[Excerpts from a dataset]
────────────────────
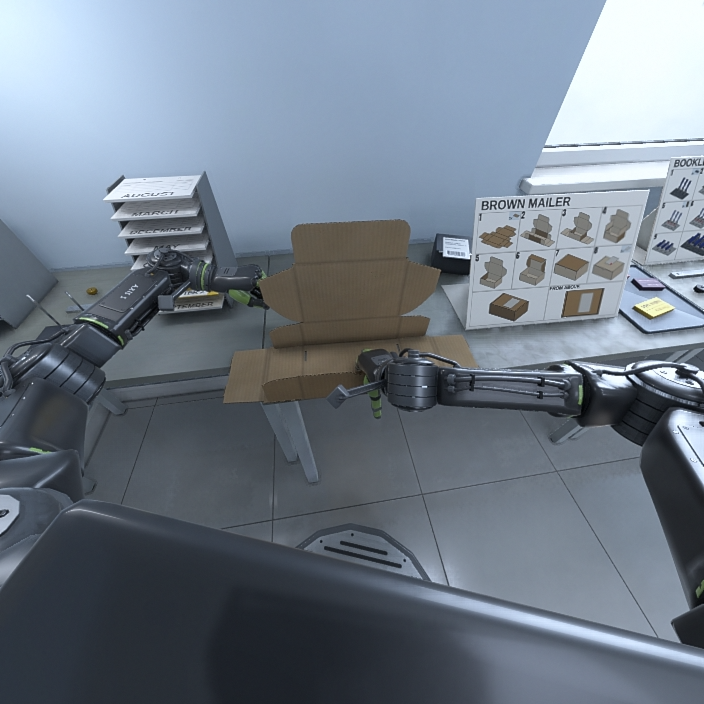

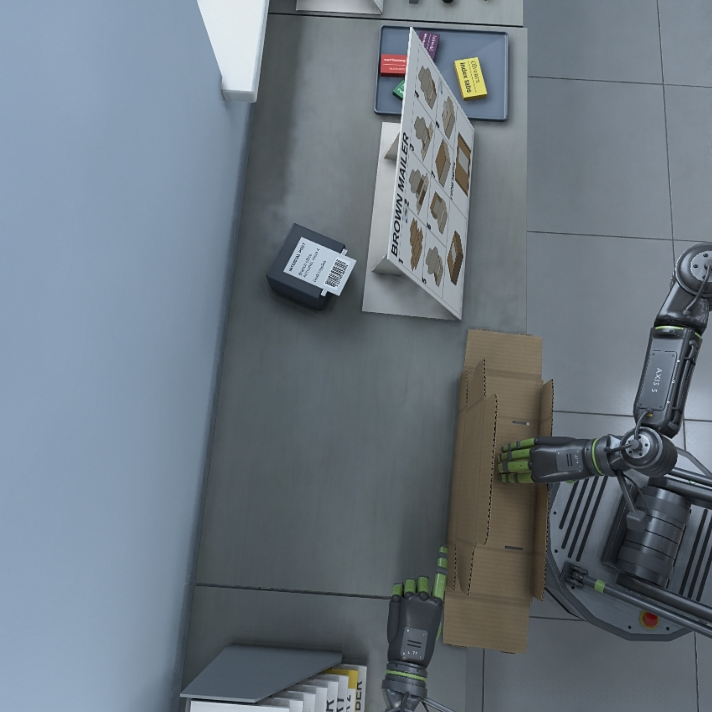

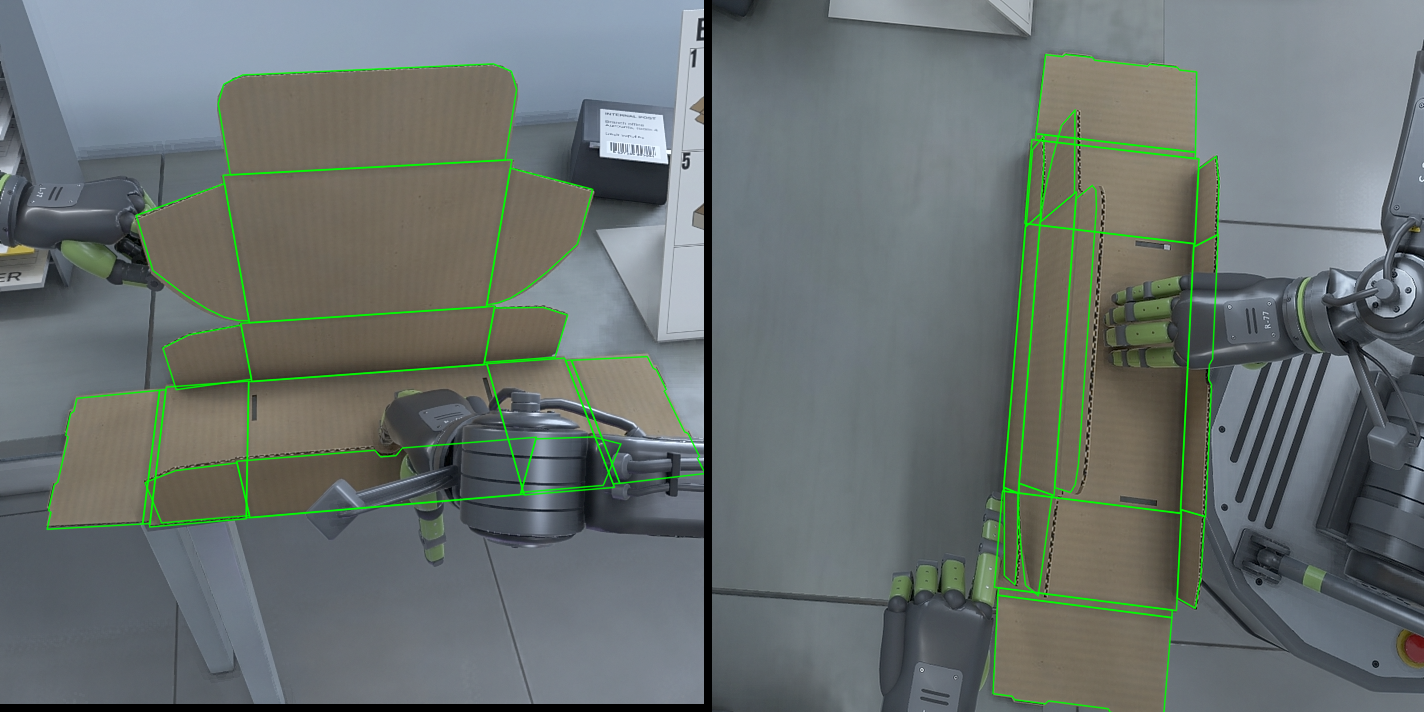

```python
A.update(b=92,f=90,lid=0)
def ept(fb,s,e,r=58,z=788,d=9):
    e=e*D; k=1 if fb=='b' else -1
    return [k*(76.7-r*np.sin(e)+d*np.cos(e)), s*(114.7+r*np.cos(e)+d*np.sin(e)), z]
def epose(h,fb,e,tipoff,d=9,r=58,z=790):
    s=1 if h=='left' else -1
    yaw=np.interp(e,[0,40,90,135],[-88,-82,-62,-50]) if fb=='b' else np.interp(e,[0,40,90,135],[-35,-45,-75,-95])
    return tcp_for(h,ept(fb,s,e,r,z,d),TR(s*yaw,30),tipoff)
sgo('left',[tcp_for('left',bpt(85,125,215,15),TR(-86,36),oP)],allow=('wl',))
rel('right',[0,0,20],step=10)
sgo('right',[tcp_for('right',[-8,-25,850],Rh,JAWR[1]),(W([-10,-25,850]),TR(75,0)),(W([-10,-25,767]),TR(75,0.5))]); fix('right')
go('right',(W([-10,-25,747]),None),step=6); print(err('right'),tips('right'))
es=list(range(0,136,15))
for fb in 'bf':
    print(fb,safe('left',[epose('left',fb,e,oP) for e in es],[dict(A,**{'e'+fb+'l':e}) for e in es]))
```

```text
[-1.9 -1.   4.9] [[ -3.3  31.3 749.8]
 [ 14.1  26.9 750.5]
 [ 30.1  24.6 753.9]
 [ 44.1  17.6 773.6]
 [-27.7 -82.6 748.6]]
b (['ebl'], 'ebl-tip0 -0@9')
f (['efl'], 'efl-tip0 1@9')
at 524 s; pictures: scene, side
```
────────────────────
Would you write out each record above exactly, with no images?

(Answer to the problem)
```python
A.update(b=92,f=90,lid=0)
def ept(fb,s,e,r=58,z=788,d=9):
    e=e*D; k=1 if fb=='b' else -1
    return [k*(76.7-r*np.sin(e)+d*np.cos(e)), s*(114.7+r*np.cos(e)+d*np.sin(e)), z]
def epose(h,fb,e,tipoff,d=9,r=58,z=790):
    s=1 if h=='left' else -1
    yaw=np.interp(e,[0,40,90,135],[-88,-82,-62,-50]) if fb=='b' else np.interp(e,[0,40,90,135],[-35,-45,-75,-95])
    return tcp_for(h,ept(fb,s,e,r,z,d),TR(s*yaw,30),tipoff)
sgo('left',[tcp_for('left',bpt(85,125,215,15),TR(-86,36),oP)],allow=('wl',))
rel('right',[0,0,20],step=10)
sgo('right',[tcp_for('right',[-8,-25,850],Rh,JAWR[1]),(W([-10,-25,850]),TR(75,0)),(W([-10,-25,767]),TR(75,0.5))]); fix('right')
go('right',(W([-10,-25,747]),None),step=6); print(err('right'),tips('right'))
es=list(range(0,136,15))
for fb in 'bf':
    print(fb,safe('left',[epose('left',fb,e,oP) for e in es],[dict(A,**{'e'+fb+'l':e}) for e in es]))
```

```text
[-1.9 -1.   4.9] [[ -3.3  31.3 749.8]
 [ 14.1  26.9 750.5]
 [ 30.1  24.6 753.9]
 [ 44.1  17.6 773.6]
 [-27.7 -82.6 748.6]]
b (['ebl'], 'ebl-tip0 -0@9')
f (['efl'], 'efl-tip0 1@9')
at 524 s; pictures: scene, side
```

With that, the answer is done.